“Ambivalence” doesn’t even come close to capturing my schizoid views about magic (or magical) realism.
The term has been around since the early part of the twentieth century, and for most of its life has been associated especially with the work of certain Latin American authors. Here’s part of the definition from A Glossary of Literary Terms (6th edition, 1993), which I found here:
The term magic realism, originally applied in the 1920s to a school of painters, is used to describe the prose fiction of Jorge Luis Borges in Argentina, as well as the work of writers such as Gabriel García Márquez in Colombia, Gunter Grass in Germany, and John Fowles in England. These writers interweave, in an ever-shifting pattern, a sharply etched realism in representing ordinary events and descriptive details together with fantastic and dreamlike elements… These novels violate, in various ways, standard novelistic expectations by drastic — and sometimes highly effective — experiments with subject matter, form, style, temporal sequence, and fusions of the everyday, the fantastic, the mythical, and the nightmarish, in renderings that blur traditional distinctions between what is serious or trivial, horrible or ludicrous, tragic or comic.
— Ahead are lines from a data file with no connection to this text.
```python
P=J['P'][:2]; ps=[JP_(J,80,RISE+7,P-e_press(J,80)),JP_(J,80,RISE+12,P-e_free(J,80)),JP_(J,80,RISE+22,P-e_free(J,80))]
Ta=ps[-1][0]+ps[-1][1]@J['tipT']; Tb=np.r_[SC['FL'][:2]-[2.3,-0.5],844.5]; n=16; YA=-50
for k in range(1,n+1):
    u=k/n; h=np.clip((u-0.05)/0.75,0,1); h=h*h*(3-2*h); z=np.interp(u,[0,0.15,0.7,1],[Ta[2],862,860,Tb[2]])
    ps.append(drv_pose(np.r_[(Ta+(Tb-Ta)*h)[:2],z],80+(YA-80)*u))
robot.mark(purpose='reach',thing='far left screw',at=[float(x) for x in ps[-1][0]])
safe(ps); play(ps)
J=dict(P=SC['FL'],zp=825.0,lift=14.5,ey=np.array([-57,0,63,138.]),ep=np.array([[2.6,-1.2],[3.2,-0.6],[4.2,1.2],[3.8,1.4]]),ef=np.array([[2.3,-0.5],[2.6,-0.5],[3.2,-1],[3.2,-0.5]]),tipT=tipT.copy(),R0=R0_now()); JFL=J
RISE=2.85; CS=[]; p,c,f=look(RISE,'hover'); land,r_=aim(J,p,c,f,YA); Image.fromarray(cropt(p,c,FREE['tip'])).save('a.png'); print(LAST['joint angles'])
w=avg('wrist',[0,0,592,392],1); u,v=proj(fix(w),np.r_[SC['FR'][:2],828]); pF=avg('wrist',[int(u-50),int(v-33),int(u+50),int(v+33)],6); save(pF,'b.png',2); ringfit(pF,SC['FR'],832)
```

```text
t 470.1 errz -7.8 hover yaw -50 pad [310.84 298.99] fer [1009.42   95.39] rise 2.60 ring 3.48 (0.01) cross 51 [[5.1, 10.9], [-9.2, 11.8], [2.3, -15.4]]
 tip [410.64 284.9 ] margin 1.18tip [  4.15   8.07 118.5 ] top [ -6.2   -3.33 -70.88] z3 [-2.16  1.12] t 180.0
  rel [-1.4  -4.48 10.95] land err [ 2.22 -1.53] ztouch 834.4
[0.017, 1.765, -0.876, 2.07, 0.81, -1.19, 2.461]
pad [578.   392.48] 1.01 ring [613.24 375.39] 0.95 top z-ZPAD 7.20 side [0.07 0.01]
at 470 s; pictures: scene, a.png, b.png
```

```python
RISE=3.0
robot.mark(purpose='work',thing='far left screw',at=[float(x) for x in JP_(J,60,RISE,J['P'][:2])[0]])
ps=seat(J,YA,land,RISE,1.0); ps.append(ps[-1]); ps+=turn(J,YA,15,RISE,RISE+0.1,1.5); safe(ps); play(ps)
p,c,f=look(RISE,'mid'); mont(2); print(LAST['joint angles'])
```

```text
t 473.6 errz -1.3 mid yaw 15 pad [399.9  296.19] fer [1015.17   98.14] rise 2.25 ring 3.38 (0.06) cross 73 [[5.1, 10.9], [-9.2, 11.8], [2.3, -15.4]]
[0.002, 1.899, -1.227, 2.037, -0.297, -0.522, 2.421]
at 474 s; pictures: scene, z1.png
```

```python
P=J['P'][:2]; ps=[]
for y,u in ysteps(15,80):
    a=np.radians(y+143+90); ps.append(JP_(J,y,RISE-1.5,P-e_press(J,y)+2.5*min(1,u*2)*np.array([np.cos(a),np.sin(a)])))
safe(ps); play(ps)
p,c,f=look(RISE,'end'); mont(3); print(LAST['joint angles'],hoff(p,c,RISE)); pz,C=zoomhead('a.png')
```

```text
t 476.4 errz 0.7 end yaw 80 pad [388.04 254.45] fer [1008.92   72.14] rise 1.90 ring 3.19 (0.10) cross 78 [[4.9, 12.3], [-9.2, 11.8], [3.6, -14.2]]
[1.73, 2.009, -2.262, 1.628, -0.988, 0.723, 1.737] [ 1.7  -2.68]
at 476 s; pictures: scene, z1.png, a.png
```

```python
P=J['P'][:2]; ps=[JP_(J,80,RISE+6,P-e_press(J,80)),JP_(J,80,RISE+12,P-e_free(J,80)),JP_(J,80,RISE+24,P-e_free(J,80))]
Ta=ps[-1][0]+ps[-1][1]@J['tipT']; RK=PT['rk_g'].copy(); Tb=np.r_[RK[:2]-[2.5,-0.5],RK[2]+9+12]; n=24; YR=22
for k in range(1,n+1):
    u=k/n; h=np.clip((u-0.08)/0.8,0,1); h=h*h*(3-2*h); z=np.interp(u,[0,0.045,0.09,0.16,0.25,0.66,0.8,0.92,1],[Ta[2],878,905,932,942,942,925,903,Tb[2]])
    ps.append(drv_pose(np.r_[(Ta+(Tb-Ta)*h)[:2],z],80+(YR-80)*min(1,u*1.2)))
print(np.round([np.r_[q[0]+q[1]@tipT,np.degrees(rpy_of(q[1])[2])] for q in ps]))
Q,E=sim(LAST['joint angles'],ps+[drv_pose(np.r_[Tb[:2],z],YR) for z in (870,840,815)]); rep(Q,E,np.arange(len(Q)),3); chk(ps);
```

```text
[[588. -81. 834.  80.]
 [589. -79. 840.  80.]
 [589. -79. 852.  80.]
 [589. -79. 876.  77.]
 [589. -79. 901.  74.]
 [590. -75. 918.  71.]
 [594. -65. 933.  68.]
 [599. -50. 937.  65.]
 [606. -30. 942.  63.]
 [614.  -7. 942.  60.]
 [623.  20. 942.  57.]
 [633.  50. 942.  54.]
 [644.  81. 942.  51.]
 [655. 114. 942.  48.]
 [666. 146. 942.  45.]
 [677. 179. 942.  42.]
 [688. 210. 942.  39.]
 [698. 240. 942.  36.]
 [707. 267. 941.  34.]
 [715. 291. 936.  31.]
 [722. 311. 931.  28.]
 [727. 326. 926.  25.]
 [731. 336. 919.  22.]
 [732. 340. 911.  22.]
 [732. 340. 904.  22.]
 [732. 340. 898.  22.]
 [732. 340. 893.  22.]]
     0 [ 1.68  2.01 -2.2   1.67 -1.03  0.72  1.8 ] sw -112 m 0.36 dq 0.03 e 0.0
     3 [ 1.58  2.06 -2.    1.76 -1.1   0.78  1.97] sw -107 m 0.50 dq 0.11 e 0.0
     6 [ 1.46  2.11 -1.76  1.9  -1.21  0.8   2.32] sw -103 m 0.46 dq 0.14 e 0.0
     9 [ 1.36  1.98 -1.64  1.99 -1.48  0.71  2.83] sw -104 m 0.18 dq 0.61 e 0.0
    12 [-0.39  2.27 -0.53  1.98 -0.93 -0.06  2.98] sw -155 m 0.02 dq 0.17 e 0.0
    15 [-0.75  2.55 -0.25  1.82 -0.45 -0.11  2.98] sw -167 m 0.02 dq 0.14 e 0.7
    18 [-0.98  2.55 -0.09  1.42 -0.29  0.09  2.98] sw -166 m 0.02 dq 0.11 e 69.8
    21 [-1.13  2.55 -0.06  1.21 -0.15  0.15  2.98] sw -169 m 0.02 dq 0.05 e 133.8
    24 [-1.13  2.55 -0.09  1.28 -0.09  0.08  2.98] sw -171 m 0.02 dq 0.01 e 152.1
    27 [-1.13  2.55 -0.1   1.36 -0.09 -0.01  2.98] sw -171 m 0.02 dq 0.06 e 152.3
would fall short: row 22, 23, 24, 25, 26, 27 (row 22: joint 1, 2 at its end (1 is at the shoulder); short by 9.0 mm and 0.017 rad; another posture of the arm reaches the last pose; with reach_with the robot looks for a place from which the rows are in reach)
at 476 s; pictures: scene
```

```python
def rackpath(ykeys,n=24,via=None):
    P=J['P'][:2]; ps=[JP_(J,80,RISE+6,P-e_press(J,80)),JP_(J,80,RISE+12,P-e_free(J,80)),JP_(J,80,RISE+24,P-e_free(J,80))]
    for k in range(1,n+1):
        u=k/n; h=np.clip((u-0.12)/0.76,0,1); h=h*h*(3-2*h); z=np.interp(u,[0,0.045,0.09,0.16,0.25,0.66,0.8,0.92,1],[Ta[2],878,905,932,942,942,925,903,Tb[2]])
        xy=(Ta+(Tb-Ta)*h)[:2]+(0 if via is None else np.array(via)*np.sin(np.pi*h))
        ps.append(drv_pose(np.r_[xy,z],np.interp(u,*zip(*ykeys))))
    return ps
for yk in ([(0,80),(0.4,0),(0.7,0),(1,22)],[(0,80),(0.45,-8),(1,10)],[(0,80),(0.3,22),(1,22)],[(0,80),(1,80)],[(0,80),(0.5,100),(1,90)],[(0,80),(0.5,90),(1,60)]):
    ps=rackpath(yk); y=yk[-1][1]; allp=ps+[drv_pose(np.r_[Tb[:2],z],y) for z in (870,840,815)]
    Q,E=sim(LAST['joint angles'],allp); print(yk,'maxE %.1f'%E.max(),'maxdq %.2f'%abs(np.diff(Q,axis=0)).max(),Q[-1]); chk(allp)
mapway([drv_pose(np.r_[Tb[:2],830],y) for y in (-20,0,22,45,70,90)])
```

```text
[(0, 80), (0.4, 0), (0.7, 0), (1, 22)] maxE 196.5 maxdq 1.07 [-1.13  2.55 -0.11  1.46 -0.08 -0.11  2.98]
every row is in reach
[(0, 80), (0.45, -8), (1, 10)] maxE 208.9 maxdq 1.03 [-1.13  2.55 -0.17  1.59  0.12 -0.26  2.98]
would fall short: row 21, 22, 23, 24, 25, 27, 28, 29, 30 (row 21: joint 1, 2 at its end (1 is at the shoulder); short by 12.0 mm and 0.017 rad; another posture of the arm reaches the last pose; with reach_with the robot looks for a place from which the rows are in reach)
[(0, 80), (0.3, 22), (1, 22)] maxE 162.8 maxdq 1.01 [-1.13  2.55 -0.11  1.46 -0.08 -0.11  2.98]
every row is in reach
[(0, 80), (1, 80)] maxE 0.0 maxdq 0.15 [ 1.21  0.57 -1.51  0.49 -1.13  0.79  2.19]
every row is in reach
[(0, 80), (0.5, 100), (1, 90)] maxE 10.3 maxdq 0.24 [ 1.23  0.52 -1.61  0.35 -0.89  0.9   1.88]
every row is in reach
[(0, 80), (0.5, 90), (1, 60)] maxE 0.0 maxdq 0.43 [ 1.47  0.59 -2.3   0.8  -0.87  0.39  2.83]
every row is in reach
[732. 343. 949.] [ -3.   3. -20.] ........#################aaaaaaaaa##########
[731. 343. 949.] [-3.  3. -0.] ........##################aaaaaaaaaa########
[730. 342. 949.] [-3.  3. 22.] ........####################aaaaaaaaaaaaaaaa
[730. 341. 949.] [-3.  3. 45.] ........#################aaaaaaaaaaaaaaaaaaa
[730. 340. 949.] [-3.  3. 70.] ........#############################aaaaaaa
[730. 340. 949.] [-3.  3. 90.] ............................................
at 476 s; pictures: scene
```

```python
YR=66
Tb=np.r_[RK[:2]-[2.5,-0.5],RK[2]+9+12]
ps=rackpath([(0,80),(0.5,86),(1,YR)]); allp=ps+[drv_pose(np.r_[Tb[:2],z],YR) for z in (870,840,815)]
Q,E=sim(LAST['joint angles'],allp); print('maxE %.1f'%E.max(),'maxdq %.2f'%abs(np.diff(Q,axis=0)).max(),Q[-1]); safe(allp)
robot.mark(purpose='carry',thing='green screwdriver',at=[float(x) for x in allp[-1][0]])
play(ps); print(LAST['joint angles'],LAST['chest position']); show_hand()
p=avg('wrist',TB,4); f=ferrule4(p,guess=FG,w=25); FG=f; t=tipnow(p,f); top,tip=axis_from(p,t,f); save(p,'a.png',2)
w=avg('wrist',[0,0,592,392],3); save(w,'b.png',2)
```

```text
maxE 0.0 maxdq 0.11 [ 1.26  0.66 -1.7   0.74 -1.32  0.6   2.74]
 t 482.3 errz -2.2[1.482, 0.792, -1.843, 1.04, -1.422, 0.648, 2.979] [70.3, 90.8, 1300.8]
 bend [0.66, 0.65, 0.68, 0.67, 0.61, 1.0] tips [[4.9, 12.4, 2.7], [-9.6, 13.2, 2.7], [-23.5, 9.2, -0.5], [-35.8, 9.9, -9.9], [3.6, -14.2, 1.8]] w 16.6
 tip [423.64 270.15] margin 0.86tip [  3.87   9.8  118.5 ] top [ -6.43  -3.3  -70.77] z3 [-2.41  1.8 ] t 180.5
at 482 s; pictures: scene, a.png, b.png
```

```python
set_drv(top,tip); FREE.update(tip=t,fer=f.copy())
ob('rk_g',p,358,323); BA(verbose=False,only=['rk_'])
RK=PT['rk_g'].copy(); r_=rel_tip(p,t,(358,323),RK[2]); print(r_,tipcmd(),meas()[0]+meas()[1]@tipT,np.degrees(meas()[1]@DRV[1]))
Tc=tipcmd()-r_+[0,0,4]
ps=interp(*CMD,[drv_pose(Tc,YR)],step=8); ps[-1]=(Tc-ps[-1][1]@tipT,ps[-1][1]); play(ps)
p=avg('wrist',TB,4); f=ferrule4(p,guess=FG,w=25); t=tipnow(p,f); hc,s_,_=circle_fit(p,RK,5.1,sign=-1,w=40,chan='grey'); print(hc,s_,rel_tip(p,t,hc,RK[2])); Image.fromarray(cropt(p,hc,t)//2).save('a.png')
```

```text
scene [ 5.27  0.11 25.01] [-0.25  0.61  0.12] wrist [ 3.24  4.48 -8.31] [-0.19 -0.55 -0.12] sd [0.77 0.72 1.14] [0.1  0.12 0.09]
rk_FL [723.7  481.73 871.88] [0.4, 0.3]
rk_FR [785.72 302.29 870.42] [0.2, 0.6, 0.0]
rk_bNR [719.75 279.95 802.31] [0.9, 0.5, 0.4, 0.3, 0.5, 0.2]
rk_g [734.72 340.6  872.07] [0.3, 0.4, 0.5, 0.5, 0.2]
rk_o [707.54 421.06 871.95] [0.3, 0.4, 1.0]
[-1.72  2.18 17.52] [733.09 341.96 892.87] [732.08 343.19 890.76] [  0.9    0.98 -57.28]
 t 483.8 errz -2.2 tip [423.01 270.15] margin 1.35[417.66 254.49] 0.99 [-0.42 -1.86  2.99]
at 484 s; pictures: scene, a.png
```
Nicely placed editorial “sometimes” there, huh? But in the hands of, well, a true magician, magic realism just slays me: beneath the gray, mundane surfaces of everyday life writhe fantastically colored creatures of plot, setting, and character — a reality behind the reality — and I find it difficult not to be hypnotized when I discover good examples of it. (I linked to one such story in yesterday’s whiskey river-inspired Friday post.)
(Note, by the way, that “magic realism” isn’t synonymous with “fantasy.” Fantasy takes place in unreal worlds, unrecognizable worlds, while the action in works of magic realism is grounded on good old terra firma. Soil is soil. There’s only one sun in the sky, and only one moon. Country roads are paved with asphalt or gravel, not with yellow bricks.)
But wow, is the technique subject to abuse, or what? A lazy author can find it all too tempting to reach for the supernatural to explain something otherwise inexplicable; if anyone challenges a sudden rainfall of fiery goldfish in the used-car lot (or whatever), the writer can just stare, goggle-eyed, at the the ignorant questioner before replying, “It’s magic realism, you jerk!”